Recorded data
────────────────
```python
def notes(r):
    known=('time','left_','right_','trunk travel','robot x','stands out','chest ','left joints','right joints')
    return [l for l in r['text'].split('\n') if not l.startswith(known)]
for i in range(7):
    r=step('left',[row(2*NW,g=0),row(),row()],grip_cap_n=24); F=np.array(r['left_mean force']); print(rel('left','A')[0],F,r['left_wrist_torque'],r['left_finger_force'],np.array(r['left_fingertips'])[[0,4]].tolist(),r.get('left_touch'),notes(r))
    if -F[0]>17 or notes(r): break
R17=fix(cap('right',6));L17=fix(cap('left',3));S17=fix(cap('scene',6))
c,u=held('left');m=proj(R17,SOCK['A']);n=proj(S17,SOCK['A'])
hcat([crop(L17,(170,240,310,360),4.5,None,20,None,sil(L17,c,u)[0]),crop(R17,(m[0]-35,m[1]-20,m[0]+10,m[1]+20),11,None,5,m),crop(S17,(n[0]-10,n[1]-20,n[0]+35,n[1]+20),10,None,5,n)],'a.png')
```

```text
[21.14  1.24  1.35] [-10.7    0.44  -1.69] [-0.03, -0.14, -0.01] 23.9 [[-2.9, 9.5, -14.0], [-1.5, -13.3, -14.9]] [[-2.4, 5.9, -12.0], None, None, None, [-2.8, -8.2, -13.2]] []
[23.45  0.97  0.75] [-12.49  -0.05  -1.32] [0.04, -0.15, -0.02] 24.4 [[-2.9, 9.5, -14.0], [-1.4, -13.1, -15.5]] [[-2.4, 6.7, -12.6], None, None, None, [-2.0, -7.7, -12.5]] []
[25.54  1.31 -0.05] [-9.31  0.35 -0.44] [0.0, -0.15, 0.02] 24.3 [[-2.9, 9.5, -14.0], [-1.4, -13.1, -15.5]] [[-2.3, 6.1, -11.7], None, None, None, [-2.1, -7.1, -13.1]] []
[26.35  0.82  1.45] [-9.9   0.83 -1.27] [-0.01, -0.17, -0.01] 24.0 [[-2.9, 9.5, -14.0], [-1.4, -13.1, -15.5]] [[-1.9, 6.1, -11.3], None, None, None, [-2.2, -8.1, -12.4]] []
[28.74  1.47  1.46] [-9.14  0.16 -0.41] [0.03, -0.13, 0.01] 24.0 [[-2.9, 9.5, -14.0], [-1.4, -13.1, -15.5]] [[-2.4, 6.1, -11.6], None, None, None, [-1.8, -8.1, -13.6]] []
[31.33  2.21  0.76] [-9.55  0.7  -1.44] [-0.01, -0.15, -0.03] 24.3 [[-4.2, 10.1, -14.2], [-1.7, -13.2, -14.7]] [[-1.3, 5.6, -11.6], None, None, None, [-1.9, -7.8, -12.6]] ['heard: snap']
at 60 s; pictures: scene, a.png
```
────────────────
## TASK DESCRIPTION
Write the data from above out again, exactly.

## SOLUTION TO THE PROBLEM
```python
def notes(r):
    known=('time','left_','right_','trunk travel','robot x','stands out','chest ','left joints','right joints')
    return [l for l in r['text'].split('\n') if not l.startswith(known)]
for i in range(7):
    r=step('left',[row(2*NW,g=0),row(),row()],grip_cap_n=24); F=np.array(r['left_mean force']); print(rel('left','A')[0],F,r['left_wrist_torque'],r['left_finger_force'],np.array(r['left_fingertips'])[[0,4]].tolist(),r.get('left_touch'),notes(r))
    if -F[0]>17 or notes(r): break
R17=fix(cap('right',6));L17=fix(cap('left',3));S17=fix(cap('scene',6))
c,u=held('left');m=proj(R17,SOCK['A']);n=proj(S17,SOCK['A'])
hcat([crop(L17,(170,240,310,360),4.5,None,20,None,sil(L17,c,u)[0]),crop(R17,(m[0]-35,m[1]-20,m[0]+10,m[1]+20),11,None,5,m),crop(S17,(n[0]-10,n[1]-20,n[0]+35,n[1]+20),10,None,5,n)],'a.png')
```

```text
[21.14  1.24  1.35] [-10.7    0.44  -1.69] [-0.03, -0.14, -0.01] 23.9 [[-2.9, 9.5, -14.0], [-1.5, -13.3, -14.9]] [[-2.4, 5.9, -12.0], None, None, None, [-2.8, -8.2, -13.2]] []
[23.45  0.97  0.75] [-12.49  -0.05  -1.32] [0.04, -0.15, -0.02] 24.4 [[-2.9, 9.5, -14.0], [-1.4, -13.1, -15.5]] [[-2.4, 6.7, -12.6], None, None, None, [-2.0, -7.7, -12.5]] []
[25.54  1.31 -0.05] [-9.31  0.35 -0.44] [0.0, -0.15, 0.02] 24.3 [[-2.9, 9.5, -14.0], [-1.4, -13.1, -15.5]] [[-2.3, 6.1, -11.7], None, None, None, [-2.1, -7.1, -13.1]] []
[26.35  0.82  1.45] [-9.9   0.83 -1.27] [-0.01, -0.17, -0.01] 24.0 [[-2.9, 9.5, -14.0], [-1.4, -13.1, -15.5]] [[-1.9, 6.1, -11.3], None, None, None, [-2.2, -8.1, -12.4]] []
[28.74  1.47  1.46] [-9.14  0.16 -0.41] [0.03, -0.13, 0.01] 24.0 [[-2.9, 9.5, -14.0], [-1.4, -13.1, -15.5]] [[-2.4, 6.1, -11.6], None, None, None, [-1.8, -8.1, -13.6]] []
[31.33  2.21  0.76] [-9.55  0.7  -1.44] [-0.01, -0.15, -0.03] 24.3 [[-4.2, 10.1, -14.2], [-1.7, -13.2, -14.7]] [[-1.3, 5.6, -11.6], None, None, None, [-1.9, -7.8, -12.6]] ['heard: snap']
at 60 s; pictures: scene, a.png
```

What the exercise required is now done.